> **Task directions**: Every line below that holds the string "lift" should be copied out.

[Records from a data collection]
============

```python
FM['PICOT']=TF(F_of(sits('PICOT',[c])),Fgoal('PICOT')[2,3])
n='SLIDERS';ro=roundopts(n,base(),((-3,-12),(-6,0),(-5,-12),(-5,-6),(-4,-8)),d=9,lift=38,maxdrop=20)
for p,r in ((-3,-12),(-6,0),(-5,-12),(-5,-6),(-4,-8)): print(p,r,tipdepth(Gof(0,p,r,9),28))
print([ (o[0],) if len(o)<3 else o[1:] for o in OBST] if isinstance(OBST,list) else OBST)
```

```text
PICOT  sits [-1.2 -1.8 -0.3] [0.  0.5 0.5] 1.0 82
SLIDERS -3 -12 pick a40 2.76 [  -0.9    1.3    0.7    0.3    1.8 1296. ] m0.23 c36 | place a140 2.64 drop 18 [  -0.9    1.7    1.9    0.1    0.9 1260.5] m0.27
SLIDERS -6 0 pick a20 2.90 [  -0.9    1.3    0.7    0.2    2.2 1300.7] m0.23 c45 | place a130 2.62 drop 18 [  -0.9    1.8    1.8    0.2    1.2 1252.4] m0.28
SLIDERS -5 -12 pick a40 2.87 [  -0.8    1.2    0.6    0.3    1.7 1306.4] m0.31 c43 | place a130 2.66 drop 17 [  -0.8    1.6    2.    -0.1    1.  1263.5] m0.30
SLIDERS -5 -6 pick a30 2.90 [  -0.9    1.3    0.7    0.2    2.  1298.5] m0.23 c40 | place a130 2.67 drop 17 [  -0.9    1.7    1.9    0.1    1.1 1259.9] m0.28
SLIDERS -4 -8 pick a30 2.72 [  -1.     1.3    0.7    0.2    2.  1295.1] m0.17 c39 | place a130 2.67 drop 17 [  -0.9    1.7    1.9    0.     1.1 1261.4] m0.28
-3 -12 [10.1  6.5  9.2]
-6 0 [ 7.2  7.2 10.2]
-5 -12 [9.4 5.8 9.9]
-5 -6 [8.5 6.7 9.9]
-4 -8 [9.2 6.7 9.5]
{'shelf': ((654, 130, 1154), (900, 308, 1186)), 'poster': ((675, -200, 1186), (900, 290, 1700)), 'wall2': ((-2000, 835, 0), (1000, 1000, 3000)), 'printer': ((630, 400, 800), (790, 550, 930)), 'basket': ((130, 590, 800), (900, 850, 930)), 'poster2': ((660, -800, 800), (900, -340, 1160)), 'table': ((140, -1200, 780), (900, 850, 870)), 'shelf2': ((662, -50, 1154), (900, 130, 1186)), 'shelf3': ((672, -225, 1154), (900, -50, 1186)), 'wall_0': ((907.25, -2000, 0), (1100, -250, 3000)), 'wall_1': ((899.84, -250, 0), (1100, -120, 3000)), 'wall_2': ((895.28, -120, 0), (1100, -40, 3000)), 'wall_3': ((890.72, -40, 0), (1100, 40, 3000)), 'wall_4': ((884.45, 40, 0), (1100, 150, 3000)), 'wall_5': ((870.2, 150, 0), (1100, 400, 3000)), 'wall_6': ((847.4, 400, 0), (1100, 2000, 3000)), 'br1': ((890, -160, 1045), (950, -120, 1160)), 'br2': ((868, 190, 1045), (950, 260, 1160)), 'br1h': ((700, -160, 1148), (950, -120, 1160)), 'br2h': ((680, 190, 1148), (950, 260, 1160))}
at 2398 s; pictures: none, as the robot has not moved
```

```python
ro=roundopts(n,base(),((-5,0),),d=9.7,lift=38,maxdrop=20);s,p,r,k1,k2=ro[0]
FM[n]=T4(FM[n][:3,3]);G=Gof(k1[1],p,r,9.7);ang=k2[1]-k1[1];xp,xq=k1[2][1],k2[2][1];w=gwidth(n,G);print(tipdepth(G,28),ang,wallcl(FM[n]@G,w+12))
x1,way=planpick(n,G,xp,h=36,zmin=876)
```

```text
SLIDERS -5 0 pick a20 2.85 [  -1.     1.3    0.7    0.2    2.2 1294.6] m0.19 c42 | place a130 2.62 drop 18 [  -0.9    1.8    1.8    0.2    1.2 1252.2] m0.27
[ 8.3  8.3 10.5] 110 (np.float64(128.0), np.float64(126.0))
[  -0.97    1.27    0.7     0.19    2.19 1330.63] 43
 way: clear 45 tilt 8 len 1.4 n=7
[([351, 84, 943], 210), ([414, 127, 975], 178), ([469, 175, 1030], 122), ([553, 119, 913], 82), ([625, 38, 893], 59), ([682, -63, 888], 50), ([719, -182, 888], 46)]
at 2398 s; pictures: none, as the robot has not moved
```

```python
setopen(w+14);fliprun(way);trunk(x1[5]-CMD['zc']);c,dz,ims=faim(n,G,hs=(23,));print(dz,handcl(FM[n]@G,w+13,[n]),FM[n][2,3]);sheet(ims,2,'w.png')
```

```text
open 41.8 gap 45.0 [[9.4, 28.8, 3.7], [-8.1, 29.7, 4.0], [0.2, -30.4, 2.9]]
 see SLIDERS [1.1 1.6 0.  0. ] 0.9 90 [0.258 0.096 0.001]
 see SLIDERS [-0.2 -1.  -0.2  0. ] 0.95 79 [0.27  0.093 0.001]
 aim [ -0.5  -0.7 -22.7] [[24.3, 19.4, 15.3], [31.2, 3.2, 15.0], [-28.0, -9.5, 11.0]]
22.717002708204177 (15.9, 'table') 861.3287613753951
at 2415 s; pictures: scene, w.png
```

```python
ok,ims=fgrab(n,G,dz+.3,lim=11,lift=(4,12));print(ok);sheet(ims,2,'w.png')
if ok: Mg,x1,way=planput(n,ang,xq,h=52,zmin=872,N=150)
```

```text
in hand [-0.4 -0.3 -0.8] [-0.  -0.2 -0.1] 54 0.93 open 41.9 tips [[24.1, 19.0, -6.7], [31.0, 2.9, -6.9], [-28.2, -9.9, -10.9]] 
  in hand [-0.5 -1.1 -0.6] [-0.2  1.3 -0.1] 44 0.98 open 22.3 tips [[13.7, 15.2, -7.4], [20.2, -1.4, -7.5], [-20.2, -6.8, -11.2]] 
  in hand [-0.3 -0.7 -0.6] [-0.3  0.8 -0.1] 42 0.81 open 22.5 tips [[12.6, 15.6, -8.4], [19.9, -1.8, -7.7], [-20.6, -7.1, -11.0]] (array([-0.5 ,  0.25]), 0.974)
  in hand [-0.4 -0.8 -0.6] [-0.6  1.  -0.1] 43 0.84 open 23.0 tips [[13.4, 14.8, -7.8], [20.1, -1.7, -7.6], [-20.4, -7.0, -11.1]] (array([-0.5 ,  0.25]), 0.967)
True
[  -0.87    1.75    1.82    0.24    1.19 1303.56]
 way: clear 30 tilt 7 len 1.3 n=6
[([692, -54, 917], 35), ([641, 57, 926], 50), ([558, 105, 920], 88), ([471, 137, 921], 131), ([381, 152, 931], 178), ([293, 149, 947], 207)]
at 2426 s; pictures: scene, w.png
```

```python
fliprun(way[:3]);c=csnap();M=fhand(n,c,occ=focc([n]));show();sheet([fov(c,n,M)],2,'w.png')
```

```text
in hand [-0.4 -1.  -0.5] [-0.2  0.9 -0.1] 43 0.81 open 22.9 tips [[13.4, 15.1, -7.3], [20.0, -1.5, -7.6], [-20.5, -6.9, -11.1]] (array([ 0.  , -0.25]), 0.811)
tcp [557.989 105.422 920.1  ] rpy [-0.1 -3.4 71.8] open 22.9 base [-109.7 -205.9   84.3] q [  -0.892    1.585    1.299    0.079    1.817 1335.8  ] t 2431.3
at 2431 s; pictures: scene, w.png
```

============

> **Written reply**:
n='SLIDERS';ro=roundopts(n,base(),((-3,-12),(-6,0),(-5,-12),(-5,-6),(-4,-8)),d=9,lift=38,maxdrop=20)
ro=roundopts(n,base(),((-5,0),),d=9.7,lift=38,maxdrop=20);s,p,r,k1,k2=ro[0]
ok,ims=fgrab(n,G,dz+.3,lim=11,lift=(4,12));print(ok);sheet(ims,2,'w.png')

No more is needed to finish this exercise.